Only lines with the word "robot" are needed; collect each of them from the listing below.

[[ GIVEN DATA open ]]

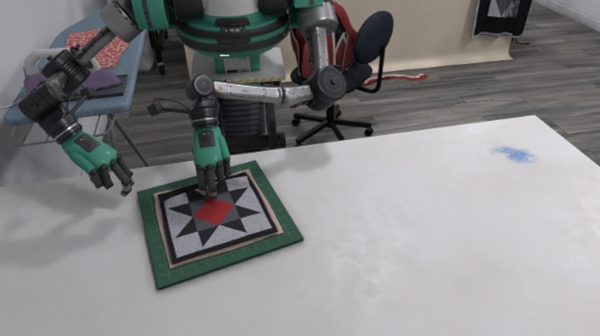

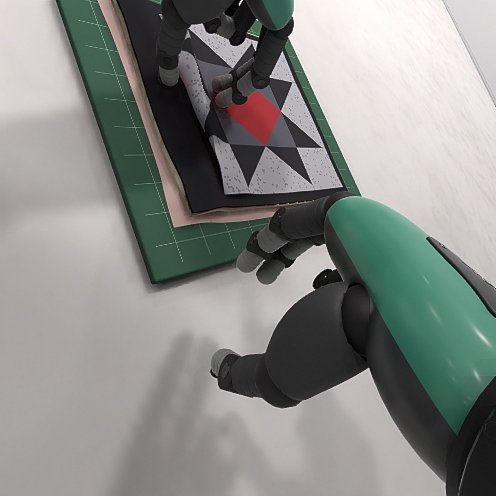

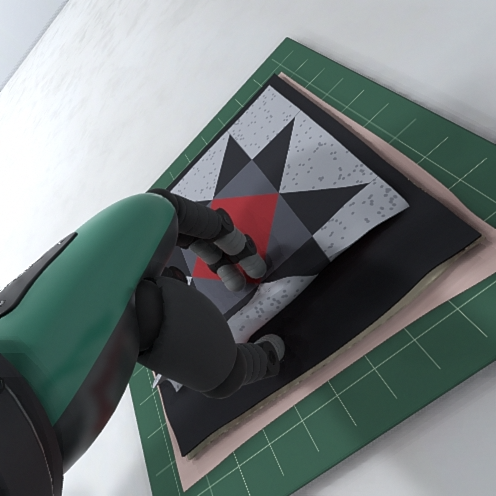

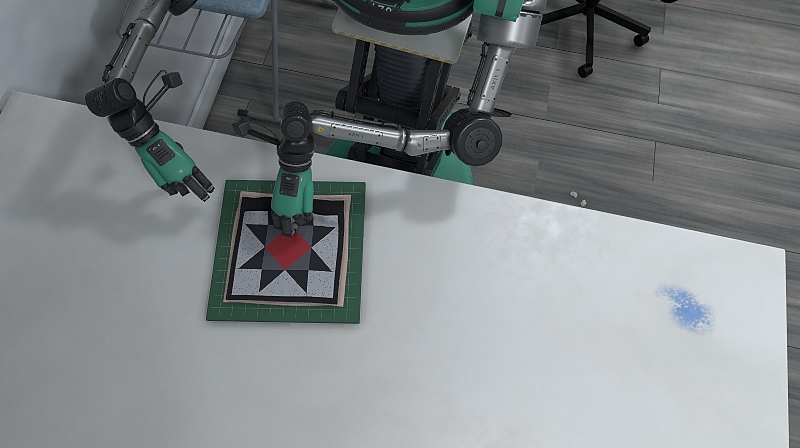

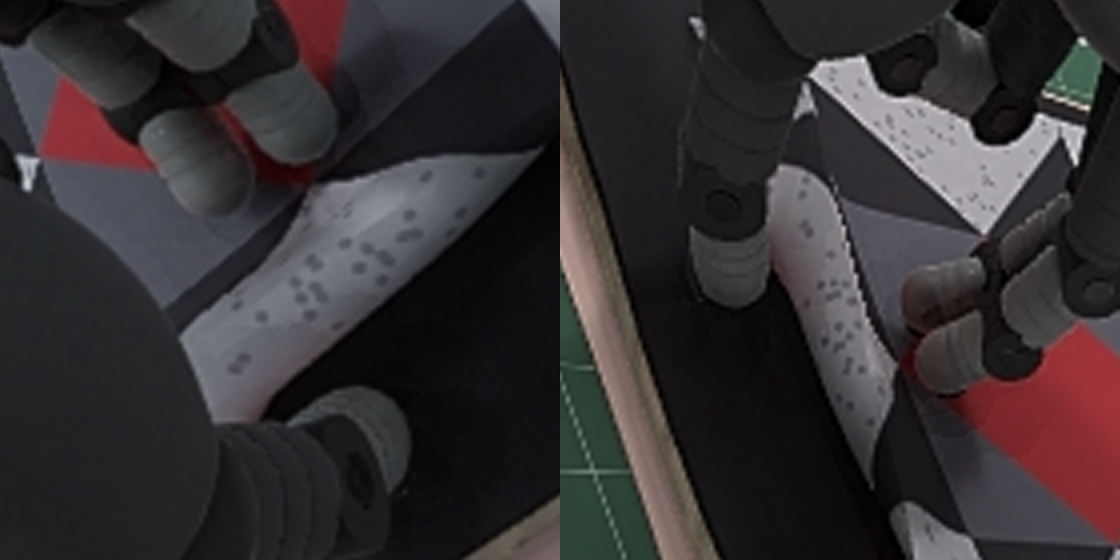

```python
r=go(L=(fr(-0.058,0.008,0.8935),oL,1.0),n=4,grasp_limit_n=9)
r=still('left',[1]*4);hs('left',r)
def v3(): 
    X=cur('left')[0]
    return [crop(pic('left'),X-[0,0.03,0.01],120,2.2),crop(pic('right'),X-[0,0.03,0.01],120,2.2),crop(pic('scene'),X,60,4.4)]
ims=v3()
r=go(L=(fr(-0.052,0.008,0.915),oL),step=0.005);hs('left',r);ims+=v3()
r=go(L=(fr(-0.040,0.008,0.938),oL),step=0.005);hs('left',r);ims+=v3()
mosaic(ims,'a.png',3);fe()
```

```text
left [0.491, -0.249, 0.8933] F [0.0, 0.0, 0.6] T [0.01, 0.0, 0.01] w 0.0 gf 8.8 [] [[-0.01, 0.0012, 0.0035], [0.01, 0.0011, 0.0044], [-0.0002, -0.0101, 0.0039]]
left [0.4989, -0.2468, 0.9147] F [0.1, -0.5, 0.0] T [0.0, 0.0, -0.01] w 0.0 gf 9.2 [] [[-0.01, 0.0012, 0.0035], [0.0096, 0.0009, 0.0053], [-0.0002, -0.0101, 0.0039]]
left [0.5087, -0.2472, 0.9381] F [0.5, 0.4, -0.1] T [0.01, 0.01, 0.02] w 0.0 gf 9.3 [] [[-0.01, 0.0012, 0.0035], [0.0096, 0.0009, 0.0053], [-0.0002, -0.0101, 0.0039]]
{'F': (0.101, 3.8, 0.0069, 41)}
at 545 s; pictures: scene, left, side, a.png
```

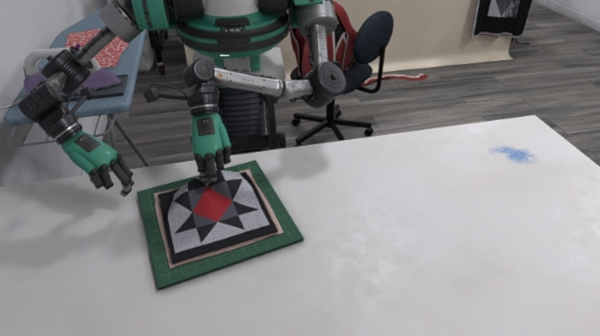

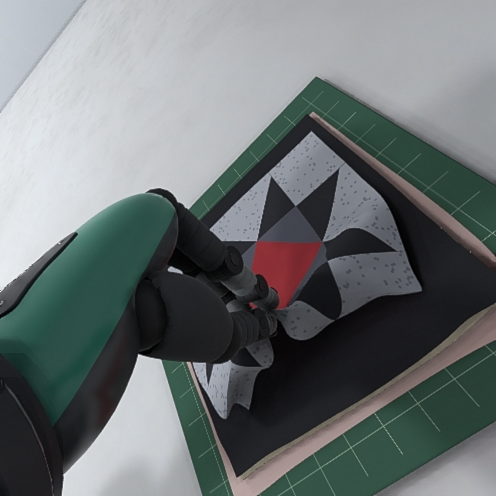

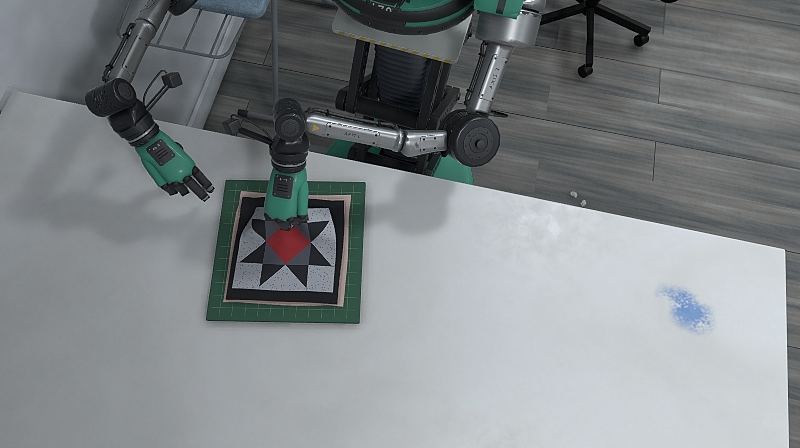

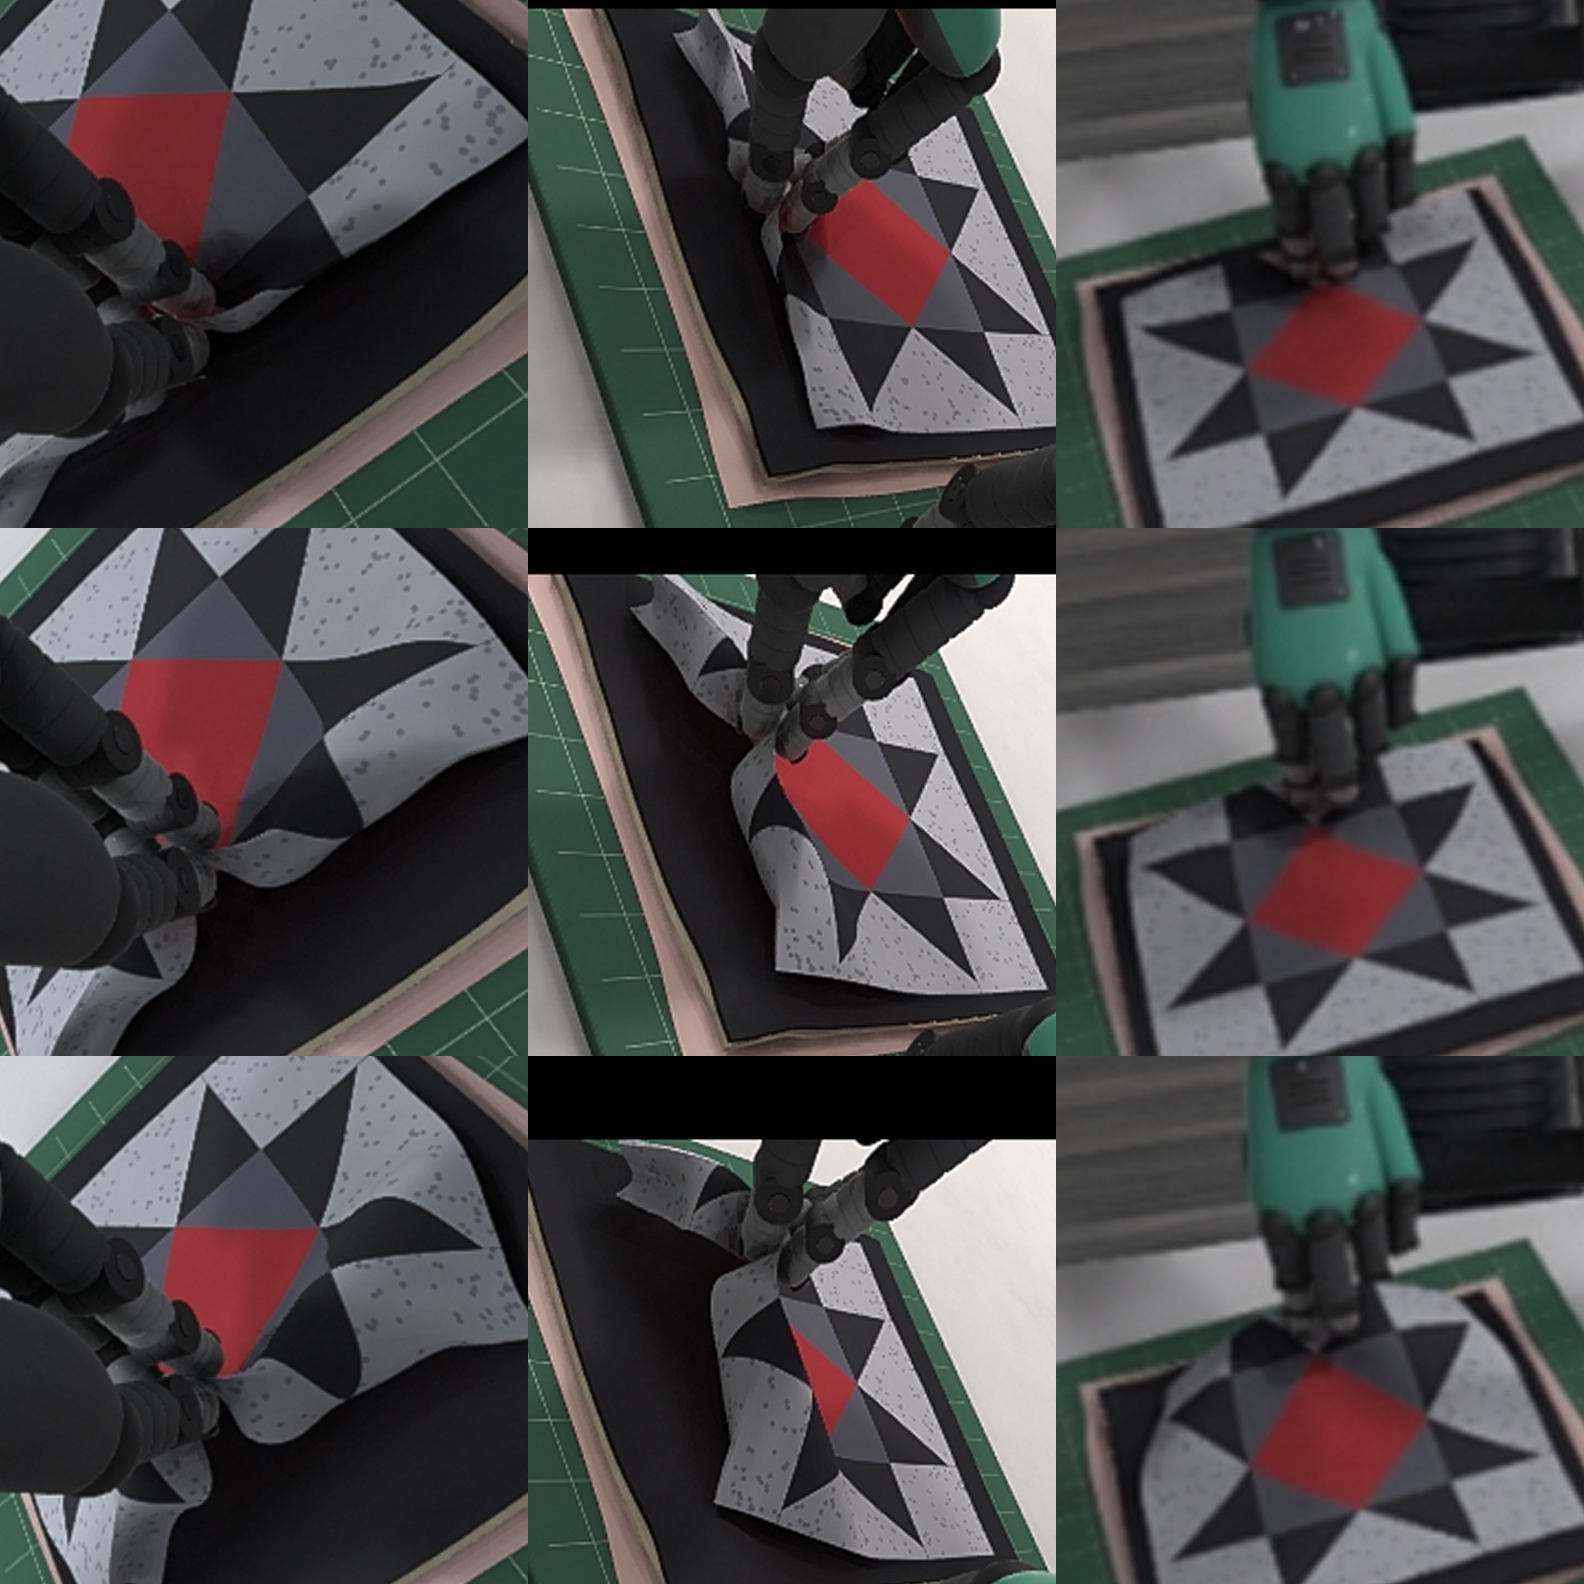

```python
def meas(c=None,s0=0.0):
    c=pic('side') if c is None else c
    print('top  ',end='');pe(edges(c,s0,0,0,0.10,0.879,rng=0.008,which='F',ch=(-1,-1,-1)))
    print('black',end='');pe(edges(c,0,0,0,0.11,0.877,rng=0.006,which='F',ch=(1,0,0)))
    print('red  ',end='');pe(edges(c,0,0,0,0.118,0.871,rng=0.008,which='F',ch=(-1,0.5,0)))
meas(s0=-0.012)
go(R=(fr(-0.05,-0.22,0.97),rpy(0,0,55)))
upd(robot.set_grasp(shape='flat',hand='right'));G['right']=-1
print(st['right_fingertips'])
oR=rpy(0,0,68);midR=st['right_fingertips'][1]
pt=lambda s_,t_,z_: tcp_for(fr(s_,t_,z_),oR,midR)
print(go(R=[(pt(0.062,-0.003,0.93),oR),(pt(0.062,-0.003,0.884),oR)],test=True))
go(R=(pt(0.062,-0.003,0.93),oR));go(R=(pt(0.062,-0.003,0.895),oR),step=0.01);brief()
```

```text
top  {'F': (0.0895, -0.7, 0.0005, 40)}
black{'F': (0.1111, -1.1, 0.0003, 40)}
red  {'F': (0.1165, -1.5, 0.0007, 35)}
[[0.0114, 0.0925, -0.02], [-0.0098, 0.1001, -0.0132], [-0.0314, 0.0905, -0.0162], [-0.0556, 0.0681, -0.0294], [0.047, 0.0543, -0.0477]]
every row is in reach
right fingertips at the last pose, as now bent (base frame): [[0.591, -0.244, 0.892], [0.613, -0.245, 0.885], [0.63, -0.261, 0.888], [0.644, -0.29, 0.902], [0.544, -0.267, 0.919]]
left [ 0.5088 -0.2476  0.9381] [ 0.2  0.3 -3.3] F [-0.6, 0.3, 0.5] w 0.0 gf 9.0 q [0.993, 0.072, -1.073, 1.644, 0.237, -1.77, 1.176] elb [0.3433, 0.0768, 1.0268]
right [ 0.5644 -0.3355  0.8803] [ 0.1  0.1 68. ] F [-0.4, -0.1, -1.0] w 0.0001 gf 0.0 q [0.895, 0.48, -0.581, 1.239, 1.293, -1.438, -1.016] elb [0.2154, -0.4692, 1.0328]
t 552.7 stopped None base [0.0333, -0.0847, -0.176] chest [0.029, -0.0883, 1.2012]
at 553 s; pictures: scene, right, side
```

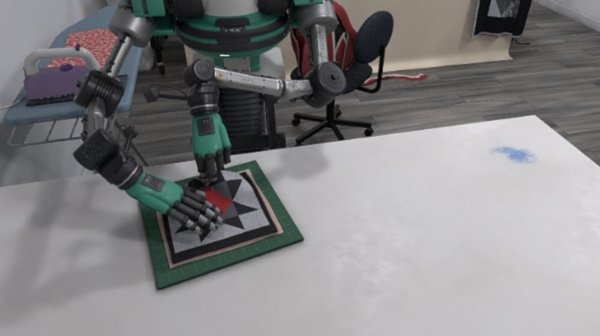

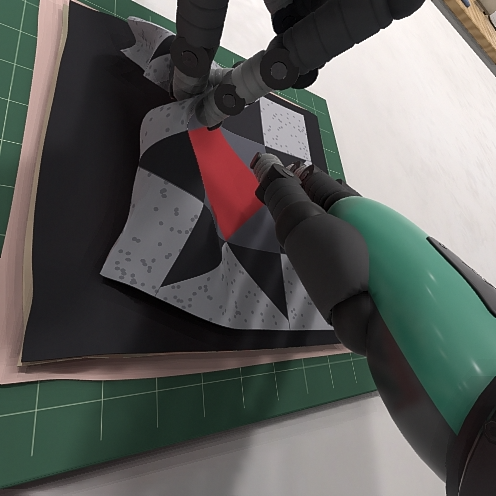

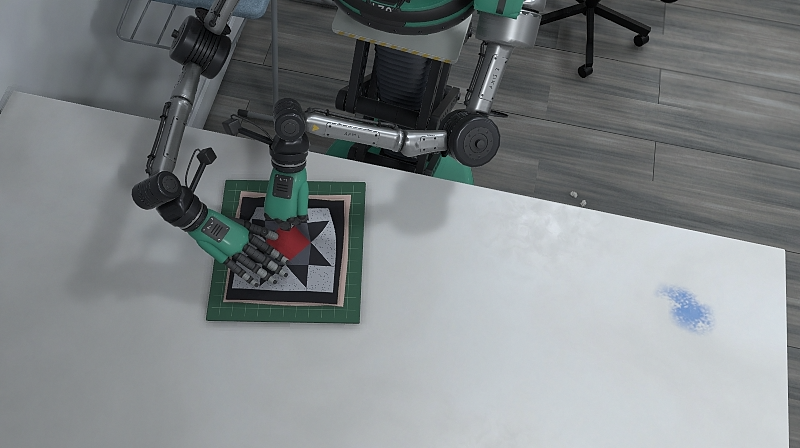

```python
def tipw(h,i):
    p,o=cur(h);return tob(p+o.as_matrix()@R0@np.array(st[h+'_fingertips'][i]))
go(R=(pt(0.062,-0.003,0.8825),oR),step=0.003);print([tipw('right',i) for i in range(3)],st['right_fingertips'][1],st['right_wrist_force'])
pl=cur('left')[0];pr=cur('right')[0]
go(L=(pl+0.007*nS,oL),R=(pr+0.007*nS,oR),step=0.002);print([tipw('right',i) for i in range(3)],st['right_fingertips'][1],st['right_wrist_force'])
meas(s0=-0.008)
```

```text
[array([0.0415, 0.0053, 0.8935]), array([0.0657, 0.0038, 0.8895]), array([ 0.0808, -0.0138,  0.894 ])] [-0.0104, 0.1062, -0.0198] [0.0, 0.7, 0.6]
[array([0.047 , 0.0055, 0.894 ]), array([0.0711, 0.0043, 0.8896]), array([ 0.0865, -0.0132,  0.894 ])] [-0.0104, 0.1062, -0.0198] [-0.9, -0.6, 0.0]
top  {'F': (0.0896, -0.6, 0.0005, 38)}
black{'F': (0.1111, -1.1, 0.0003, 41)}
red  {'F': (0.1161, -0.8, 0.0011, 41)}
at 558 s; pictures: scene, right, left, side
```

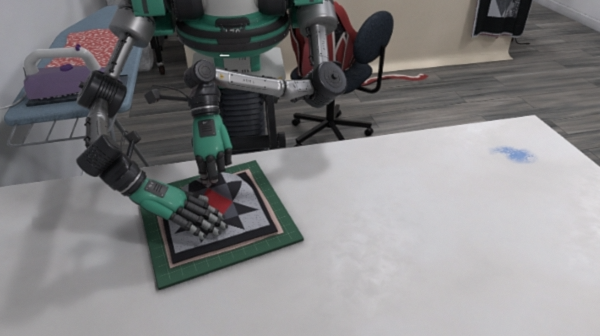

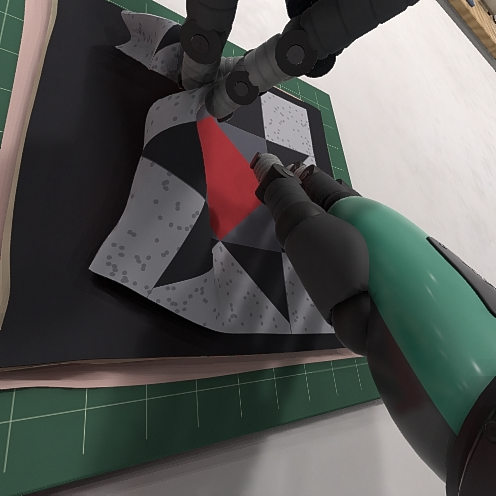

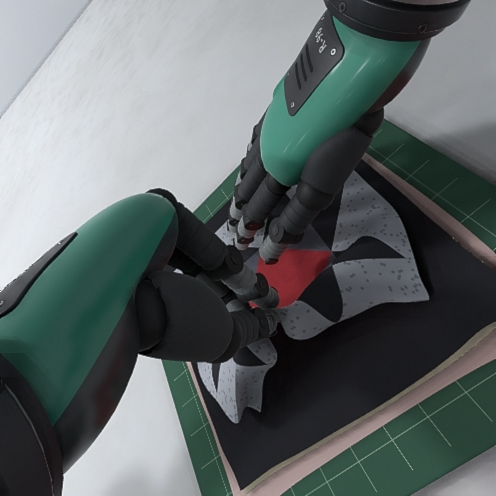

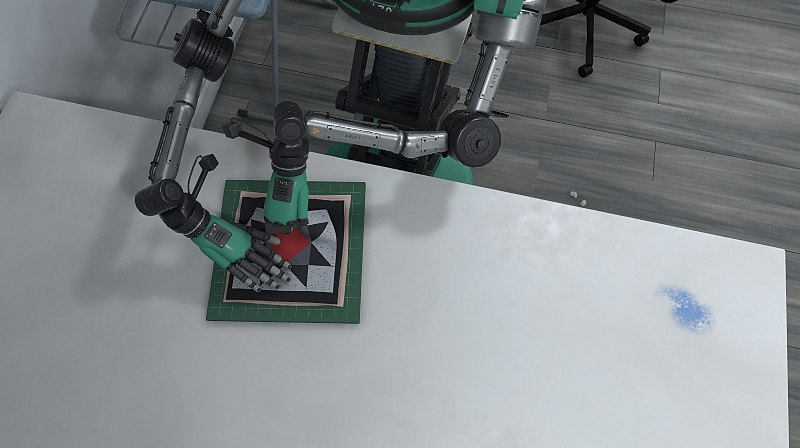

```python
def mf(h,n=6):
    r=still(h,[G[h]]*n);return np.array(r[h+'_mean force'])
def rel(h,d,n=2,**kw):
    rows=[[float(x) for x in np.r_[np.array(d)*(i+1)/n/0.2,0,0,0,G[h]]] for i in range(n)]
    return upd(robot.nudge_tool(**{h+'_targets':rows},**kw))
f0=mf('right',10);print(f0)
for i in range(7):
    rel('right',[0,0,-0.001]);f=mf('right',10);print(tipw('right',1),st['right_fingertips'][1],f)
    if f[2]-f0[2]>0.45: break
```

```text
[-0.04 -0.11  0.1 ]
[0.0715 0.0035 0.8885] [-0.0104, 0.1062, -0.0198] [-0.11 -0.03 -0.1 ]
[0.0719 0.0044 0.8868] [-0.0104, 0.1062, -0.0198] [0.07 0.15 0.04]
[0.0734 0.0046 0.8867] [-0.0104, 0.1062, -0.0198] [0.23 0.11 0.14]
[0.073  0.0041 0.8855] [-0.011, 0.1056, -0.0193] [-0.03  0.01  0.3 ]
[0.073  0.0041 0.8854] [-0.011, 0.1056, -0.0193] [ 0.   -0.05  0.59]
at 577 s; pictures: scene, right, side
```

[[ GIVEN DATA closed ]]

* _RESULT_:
upd(robot.set_grasp(shape='flat',hand='right'));G['right']=-1
    return upd(robot.nudge_tool(**{h+'_targets':rows},**kw))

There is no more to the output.